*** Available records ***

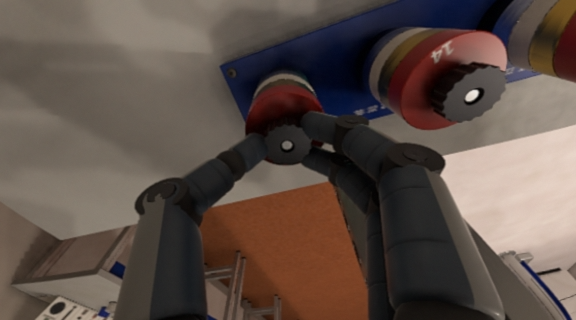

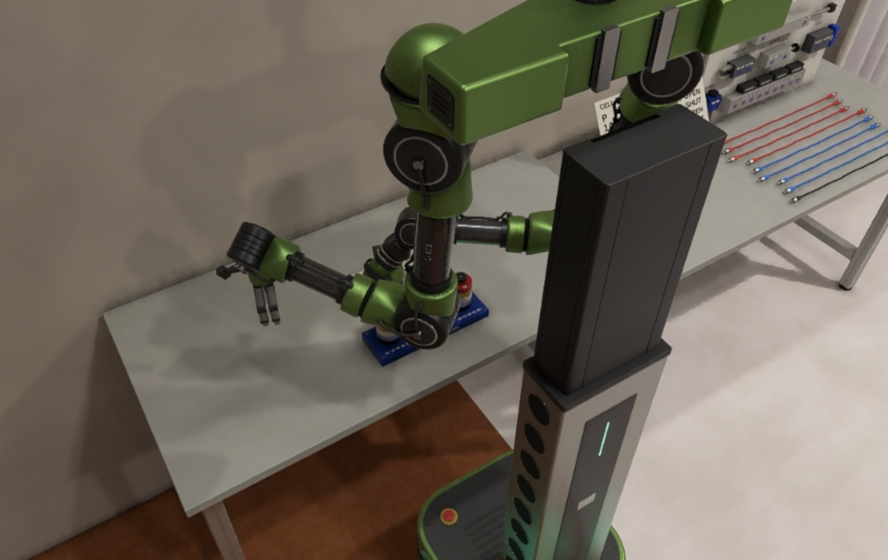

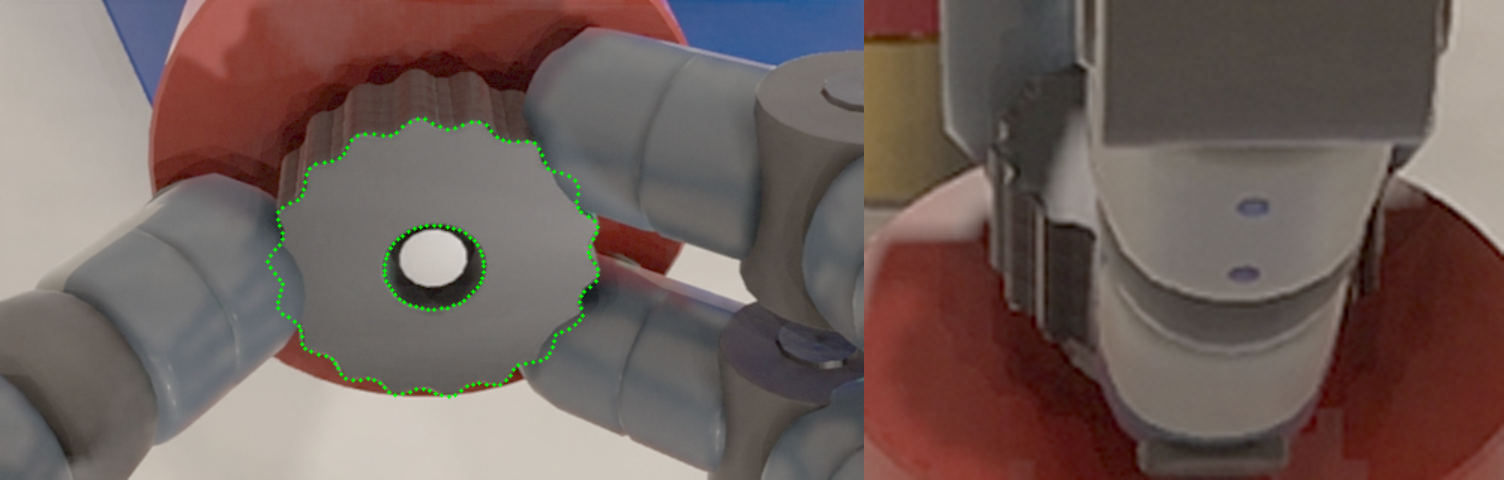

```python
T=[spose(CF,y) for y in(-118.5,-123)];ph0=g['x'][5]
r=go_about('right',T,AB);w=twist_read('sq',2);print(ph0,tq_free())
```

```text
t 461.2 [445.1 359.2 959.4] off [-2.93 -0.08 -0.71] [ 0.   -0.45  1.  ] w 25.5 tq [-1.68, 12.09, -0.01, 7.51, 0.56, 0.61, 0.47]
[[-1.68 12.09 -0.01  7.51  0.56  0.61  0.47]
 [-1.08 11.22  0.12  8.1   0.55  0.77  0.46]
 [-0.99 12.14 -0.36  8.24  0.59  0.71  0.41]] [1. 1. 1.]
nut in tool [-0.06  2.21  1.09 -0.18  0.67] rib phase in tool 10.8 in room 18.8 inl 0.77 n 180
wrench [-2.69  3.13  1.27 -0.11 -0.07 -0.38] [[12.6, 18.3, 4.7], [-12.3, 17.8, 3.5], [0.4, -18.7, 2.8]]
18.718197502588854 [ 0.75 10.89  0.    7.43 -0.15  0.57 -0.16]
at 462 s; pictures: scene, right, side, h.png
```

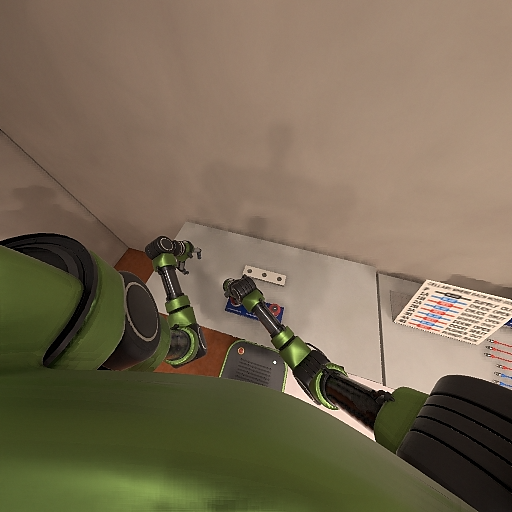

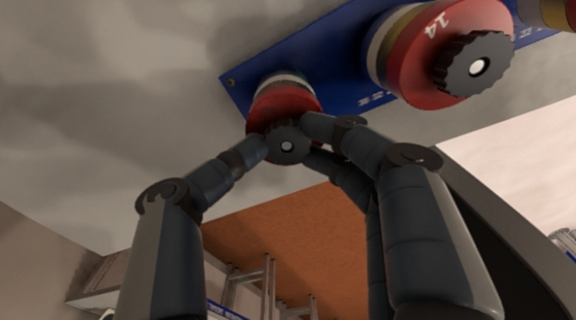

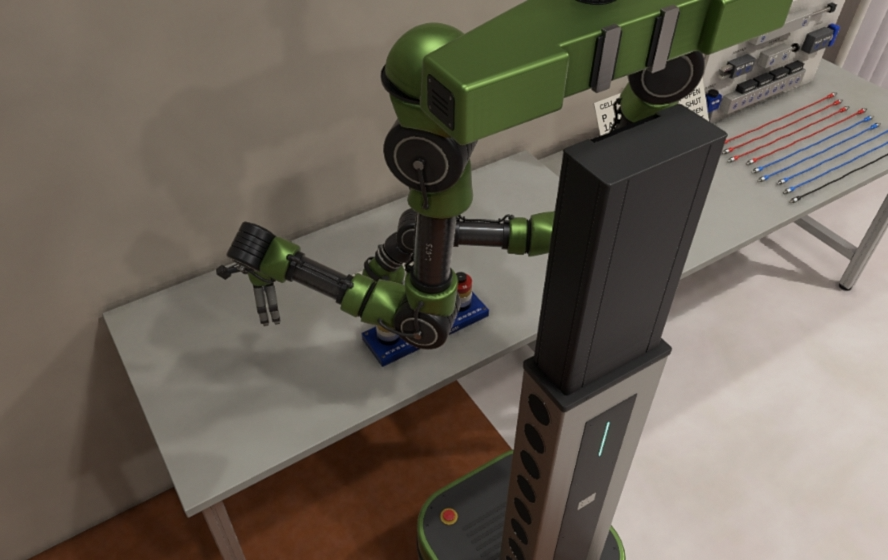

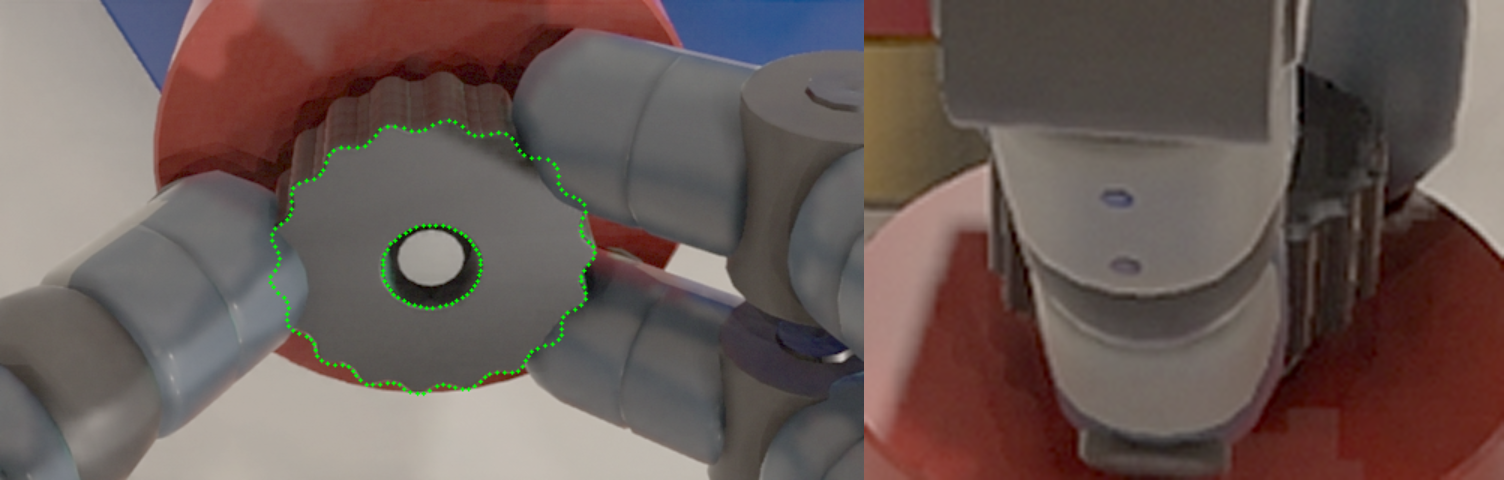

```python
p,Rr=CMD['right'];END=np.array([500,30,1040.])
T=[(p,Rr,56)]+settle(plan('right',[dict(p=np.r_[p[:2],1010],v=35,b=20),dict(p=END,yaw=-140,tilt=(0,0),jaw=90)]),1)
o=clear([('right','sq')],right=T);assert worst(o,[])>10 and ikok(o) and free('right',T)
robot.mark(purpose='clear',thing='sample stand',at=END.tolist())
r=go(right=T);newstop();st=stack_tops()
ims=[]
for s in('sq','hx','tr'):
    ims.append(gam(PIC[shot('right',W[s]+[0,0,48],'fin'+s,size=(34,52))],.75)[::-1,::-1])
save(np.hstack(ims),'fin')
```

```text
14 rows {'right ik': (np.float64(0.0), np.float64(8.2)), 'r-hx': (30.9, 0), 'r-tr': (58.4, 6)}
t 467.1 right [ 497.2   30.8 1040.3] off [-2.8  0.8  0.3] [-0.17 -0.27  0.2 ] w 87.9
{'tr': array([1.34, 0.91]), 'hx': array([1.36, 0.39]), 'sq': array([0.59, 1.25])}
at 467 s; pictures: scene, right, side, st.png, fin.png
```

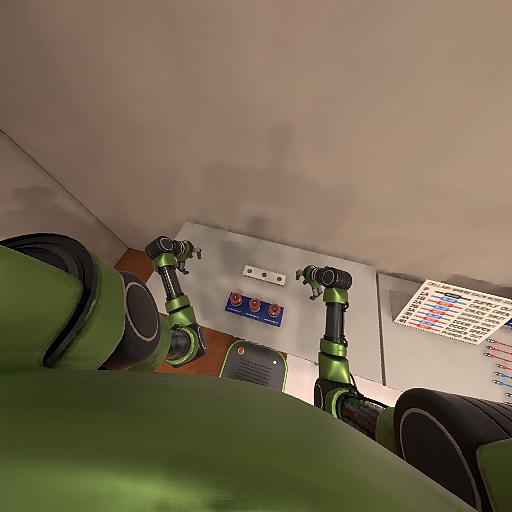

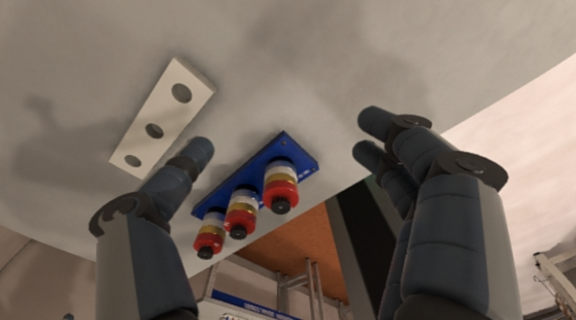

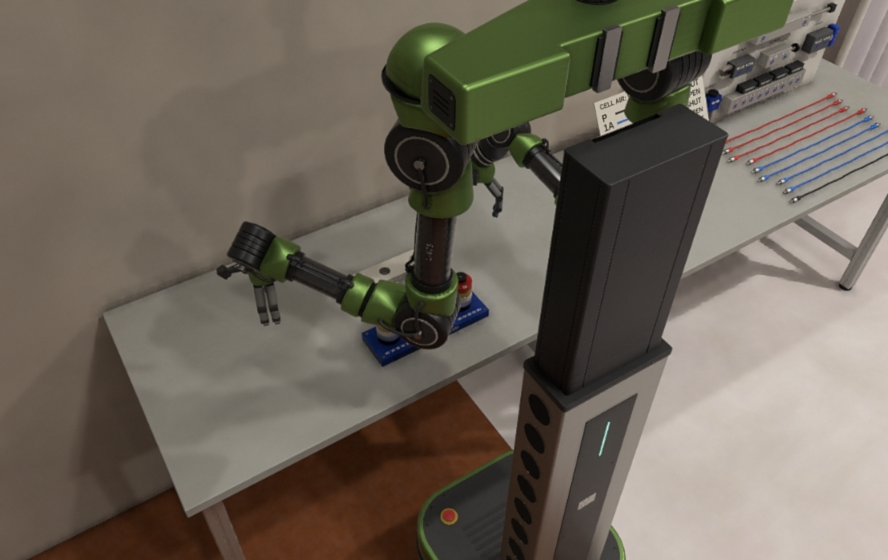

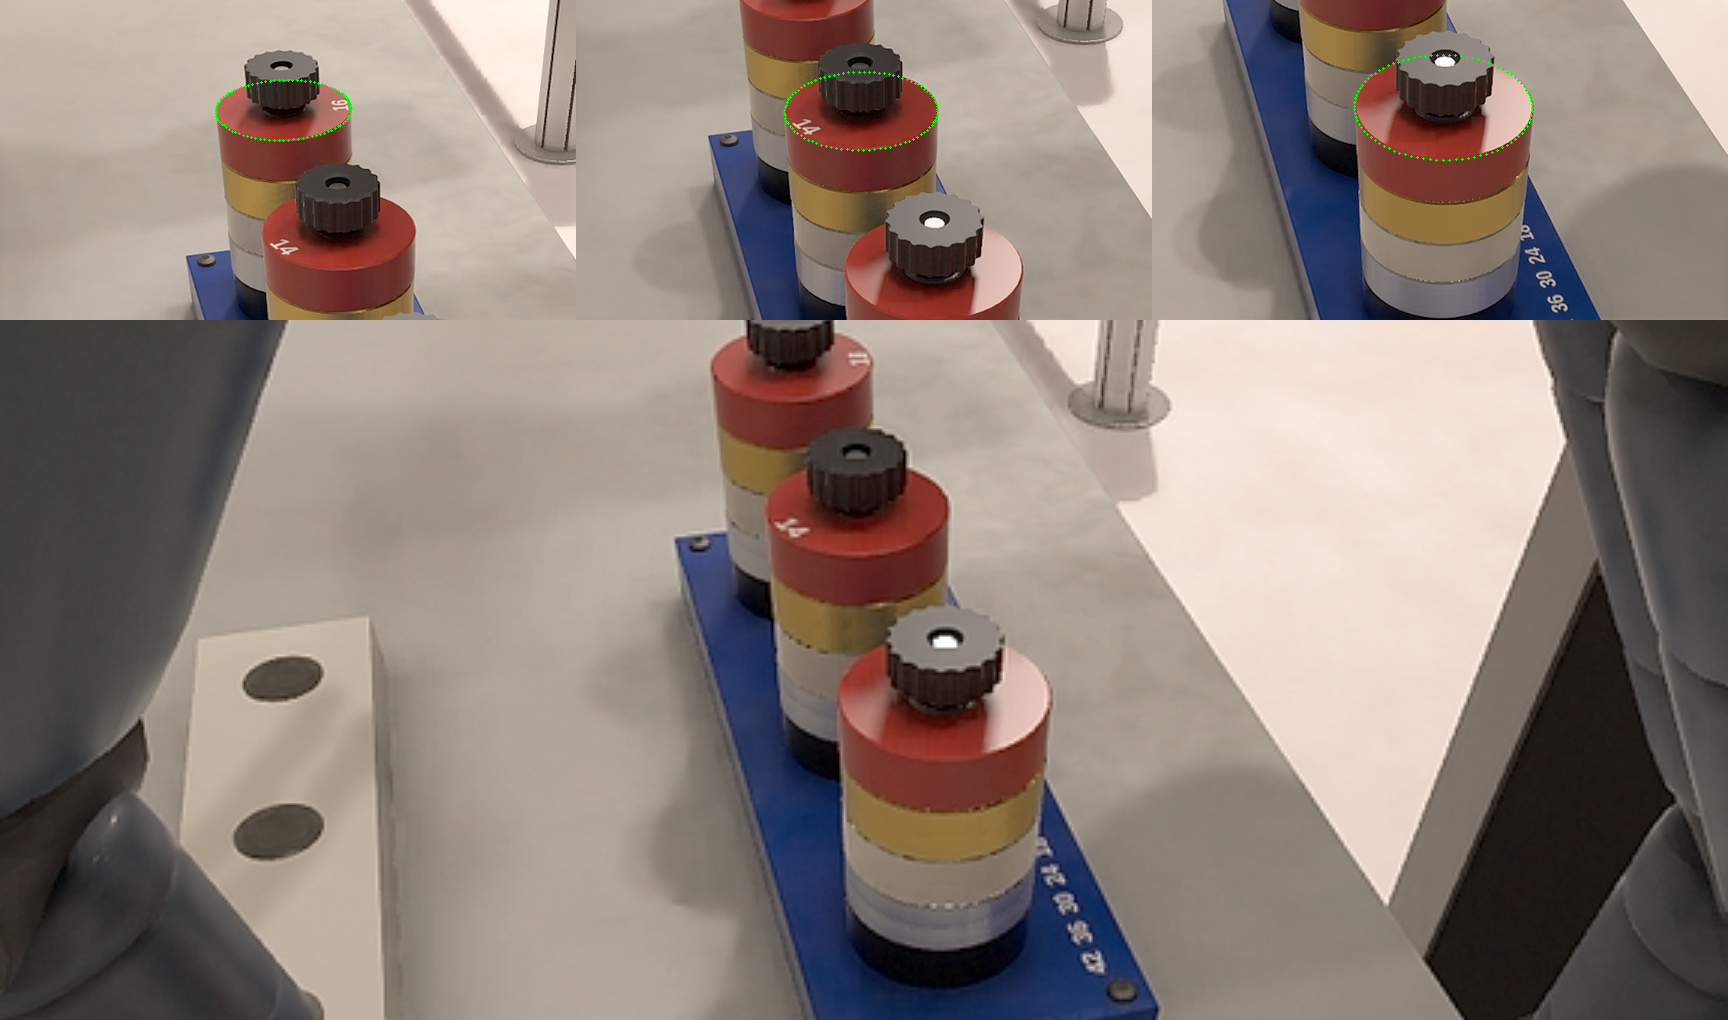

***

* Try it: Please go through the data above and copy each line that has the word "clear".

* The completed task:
o=clear([('right','sq')],right=T);assert worst(o,[])>10 and ikok(o) and free('right',T)
robot.mark(purpose='clear',thing='sample stand',at=END.tolist())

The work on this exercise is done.